[DOWNLOAD] "Deer Park (Essay)" by Northwest Review * eBook PDF Kindle ePub Free
eBook details
- Title: Deer Park (Essay)
- Author : Northwest Review
- Release Date : January 01, 2010
- Genre: Language Arts & Disciplines,Books,Professional & Technical,Education,
- Pages : * pages
- Size : 54 KB
Description
At the end of a rainy sleepless night, I'm out of the house armed with a 12-gauge shotgun, heading up through the hemlock woods to the garden. While I've been busy with an early harvest and devising ways to keep critters out of the fall seedlings, I've ignored the larger life around me, including the hemlocks, my companions most of my life. This dank morning the forest seems particularly alien to me. That line from the old song, "I talk to the trees but they don't listen to me," suggests a ridiculous egotism I hope I don't represent here. But it hits the bull's eye for me: I hear the trees talking in low whispering tones, but my talking to them is, well, inconsequential. The northern forest has always been considered a holy place.
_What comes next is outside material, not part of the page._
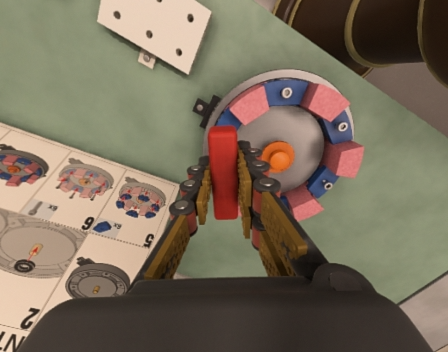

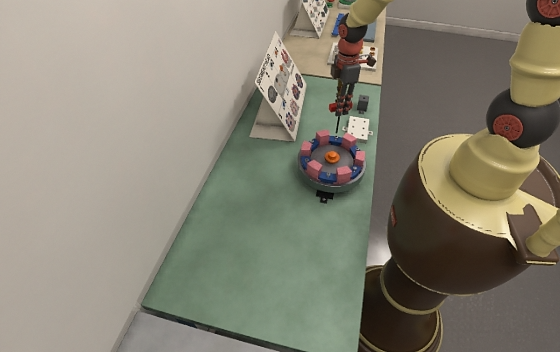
German theologian Rudolph Otto maps out the aesthetics of it in his book The Idea of the Holy. "The semi-darkness that glimmers in vaulted halls or beneath the branches of a lofty forest glade, strangely quickened and stirred by the mysterious play of half-lights, has always spoken eloquently to the soul." Otto says that to have a mystical effect the forest darkness must contrast with a flickering or dying light. But I wonder if what we dub "mystical"--the mysterium tremendum experienced in old-growth forests--isn't just the awe of contemplating primordial survivors. The hemlocks around my garden aren't so much relics of that past as ghosts of it. And if ghosts are memories floating loose from bodies of the dead who once owned them, then these trees carry memories of long-gone snowstorms and blistering droughts beyond written history.